You would say: Yes, but this was 1938. People did not have access to as much information as we do now; they were more gullible and therefore easier to manipulate. Today, we have a wealth of information at our fingertips, and we don’t fall for crazy stories like that…

You may change your mind after watching any one of the hundreds of videos in Spanish, Portuguese, English, Russian, and many other languages on YouTube that predicted the world would end after a huge asteroid crashed into Earth on February 1, 2019. 

If you have any doubts left, the student reports in the first edition of sCOOL Media will show you just how easy it is to manipulate society through fake content today.

sCOOL Media is a national online medium showcasing student work created as part of the media literacy program for high school students of the Association of European Journalists–Bulgaria. Launched in the fall of 2018, the program is supported by the America for Bulgaria Foundation in cooperation with the Fulbright/America for Bulgaria program for US English teaching assistants.

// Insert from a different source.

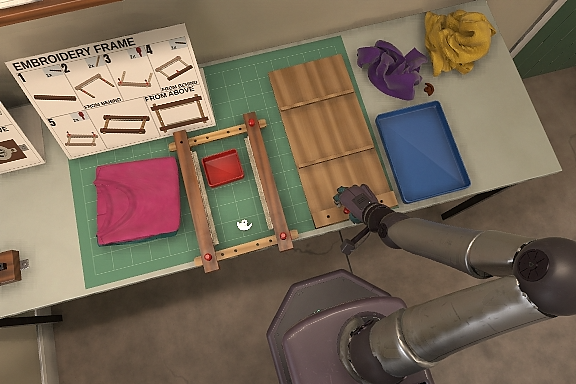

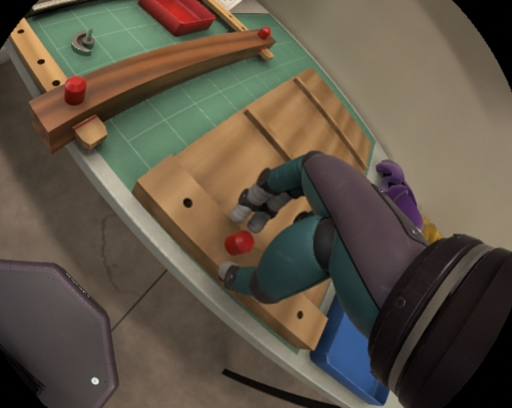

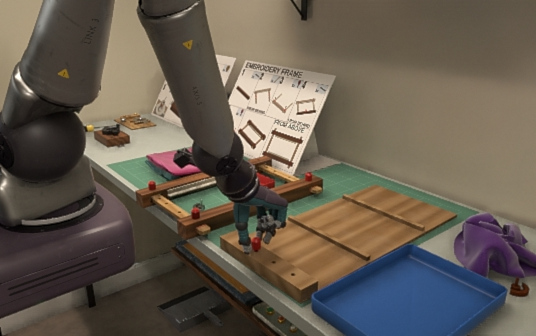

With the program’s help, high school students across Bulgaria will learn to prepare journalistic reports, work with online content, and tell real from fake news. AEJ–Bulgaria will work with journalism clubs in Bulgarian schools as well as with individual students interested in improving their media literacy and writing skills.

Students from any school can submit a story to sCOOL Media so long as it is on the topic chosen for the month and in one of the medium’s two languages, Bulgarian and English. The best student work will be published on

The first edition of sCOOL Media was dedicated to the “end of the world” stories that flooded the internet over the past few months. In their reports, students dealt with one of the most pressing issues in the world today—the spread of fake news and people’s inability to recognize falsehoods online. The editors received both creative work and journalistic stories from dozens of students in thirteen cities and were impressed by the authors’ creativity and professional attitude as well as by the detailed descriptions and unexpected developments in some of the stories.

As good journalistic practice demands, tenth-grader Pavel Danev from Haskovo quoted an expert on the subject of asteroids, a professor of astrophysics at Sofia University. The professor explained that it was highly unlikely that a dangerous asteroid would even come close to Earth in our lifetimes.

A report by ninth-grader Nia Donova, from Vratsa, communicates the thoughts of ordinary people right before the end of the world. “The unexpected plot twist shows how unpredictable students can be,” says Lyuba Yordanova, editor-in-chief of sCOOL Media. The fact that students avoid clichés makes working with them extremely rewarding, she adds.

Bozhidar Klouchek and his team from Varna created a short film—a cautionary tale about a TV mogul who is more interested in his network’s ratings than in giving viewers objective information.

Finally, a team of fifth-graders from Isperih decided to approach the subject with a sense of humor by showing how their neighbors are preparing for Armageddon. Protection methods include hiding underneath an invisibility cloak purchased for 1,000 Bulgarian levs and meditating against killer asteroids.

AEJ–Bulgaria’s media literacy program does not aim to make a journalist out of every student. Its goal is to teach young people to structure their thoughts in writing and help them look at online content critically, Yordanova explains.

All students who submit work to sCOOL Media receive feedback, and the authors of the best stories will be able to attend a summer camp for aspiring journalists, sponsored by the US Embassy, where they will receive training by seasoned reporters and other media professionals.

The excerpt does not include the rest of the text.